@rosborne979,
Quote:The definition of a physical "void" is only meaningful in relation to the Universe we exist it. You can not ask how our Universe can exist within another "void" when the thing you are asking about is outside of our Universe (terms become undefined).
Well, first let me make one distinction: you most certainly can ask. You can always
ask. In any case, that's precisely why I was asking. I wanted to clarify and make sure there were no prevailing theories about what might exist beyond our universe. I'm not implying that anything does; in fact, I'm personally inclined to believe the opposite. As you said, terms become undefined.
Quote:There probably can't be an "absolute" void in our Universe because at any given moment a photon may be passing through the area, and there is always some curvature even if it is minute.
Good news for my hypotheses.
Quote:I have no idea. Nor does anyone else, despite claims to the contrary.
I was only looking for ideas, I'm not disappointed to hear that it's currently unknown.
Quote:It is localized and entirely self-sufficient, but is not contained within itself.
When I say contained within itself, I mean to say that all of its mass and energy have been conserved since "time" began, and that its influence is contained within the local space it created.
If that's not the case, then I'm curious to hear what is.
Quote:There is no "out there". The very idea is simply a consequence of our brains trying to apply localized perceptions and dimensionality to a system it is not equipped to deal with.
Maybe.
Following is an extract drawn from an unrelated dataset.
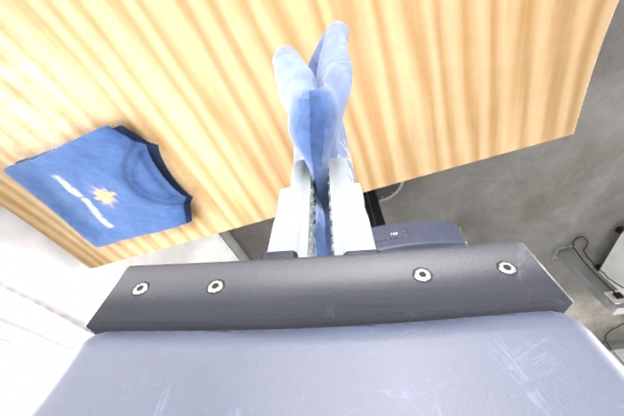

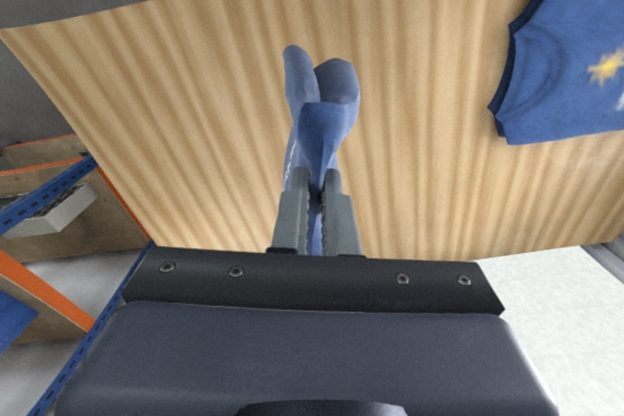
Maybe not. Either way, I agree with you.
And I'm hesitant to say this, but my current understanding of "out there" is somewhat like a video game engine. With additive geometry, you add something to a negative space. To function properly, it generally must be a closed system (or anomalies occur). Bringing this concept into a real-life context, I view the universe as a relative "positive" volume in "negative" space with the distinction that the "negative" space isn't actually there.
When the "positive" volume (the universe) was "added" into the negative space, it created its own field of influence and essentially defined its own boundaries, beyond which lie only a curvature the wraps around itself. The "negative" space is as you succinctly stated, a consequence of localized concepts of dimentionality.
And honestly... to take it a step further, my hypotheses include the premise that the universe is "contained" within an electromagnetic field -- the aforementioned curvature. This field was created at the beginning of "time" at the "origin", when high-energy photon interaction produced a surplus of quark-antiquark and lepton-antilepton pairs. These pairs, all massive, are the constituents of matter and were created from light (the photon) itself as the universe expanded in all directions at -- you guessed it -- its own speed.
This means that all matter and energy are "contained" -- beyond the point which photon waves permeate, "negative" space begins. To survive, the universe will have had to produce an electromagnetic field to a) provide a "barrier" from "negative" space, and b) act as an oscillating field for charged particles to maneuver in or, I imagine, it would have "died" -- collapsed or simply "fizzle" out.
With the presence of photons (and gluons) and massive particles clocking in at less than one trillionth of a second after the "Big Bang", the conditions for this field to exist are mostly satisfied.